Атмосфера внутренней эмигрантщины и политика войны слушками, сплетнями, провокациями – вскормила и вспоила негодяя НИКОЛАЕВА и его ближайших пособников. С годами люди уже свыклись с мыслью, что их отделяют от пролетариата и противопоставляют ему годы, равные столетиям. Это контрреволюционное отчуждение от пролетариата и его авангарда, это фашистское перерождение – отлилось в систему политических взглядов, вполне совпадающих с белогвардейскими установками ТРОЦКОГО: “Пролетариат переродился, на плечах переродившегося пролетариата привилегированная бюрократия ведет борьбу с крестьянством, ведя к гибели страну”. То, что ТРОЦКИЙ проделывал и продолжает проделывать за границей, натравливая на СССР подлых псов капитала и поджигателей войны, в СССР дублировала зиновьевская организация, “наш колхоз” Мрачковского и Смирнова И.Н., рютинцы и, на некотором показном отдалении от них, ломинадзевцы.

В антипартийном контрреволюционном подполье рождалась и росла, и затвердела эсеровско-фашистская идеология “инициативного меньшинства, страдающего и борющегося в одиночку, так как пролетариат утратил свое классовое сознание и организованность”. Эта идеология была одновременно идеологией, питавшей террористические настроения и поиски “выхода” в контрреволюционном бандитизме.

Участники контрреволюционного троцкистско-зиновьевского блока несут на лице клеймо проклятия, клеймо Каина, клеймо убийцы – НИКОЛАЕВА. Из контрреволюционных сплетен, клевет, провокаций, встреч с горе-вождями, подпольных переговоров и зиновьевских и хамелеонско-мадьяровских методов бактериологической войны была отлита пуля убийцы, превзошедшего своей чудовищной низостью фашистских убийц Карла Либкнехта и Розы Люксембург.

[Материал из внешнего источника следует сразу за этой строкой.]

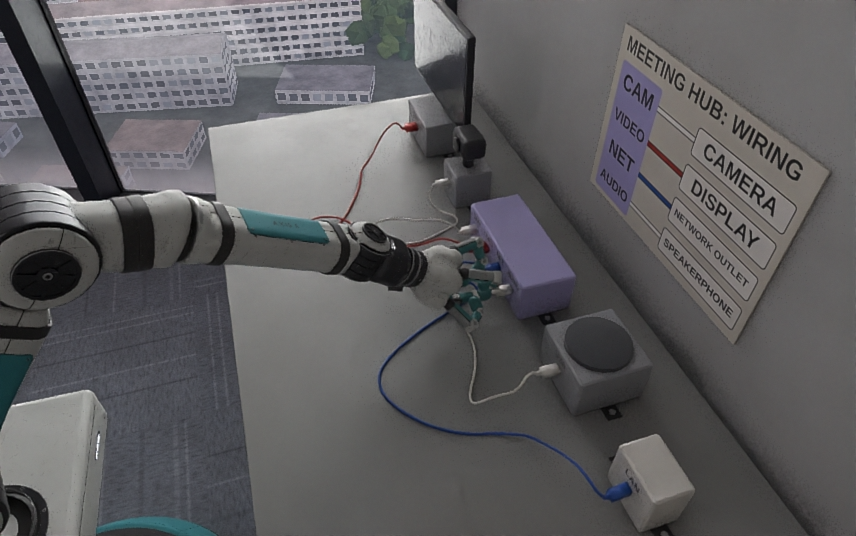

Я отвечаю за все это. Я – тяжкий преступник перед партией и советской властью, выродок, растоптавший в грязи свое собственное большевистское прошлое. Я прошу о наложении на меня самой жесточайшей кары. И в то же время я прошу Вас, великий вождь, прошу ЦК дать мне возможность искупить свое тяжкое преступление, чтобы, много позже, – доказав работой своей, всеми своими поступками, всем своим поведением готовность и способность служить делу партии ЛЕНИНА–СТАЛИНА, – я смог вернуться в ее ряды как рядовой боец. Вне надежды вернуться в партию для меня нет и не может быть жизни. –

 

Г. САФАРОВ.

 

РГАСПИ Ф. 671, Оп. 1, Д. 126, Л. 52-61.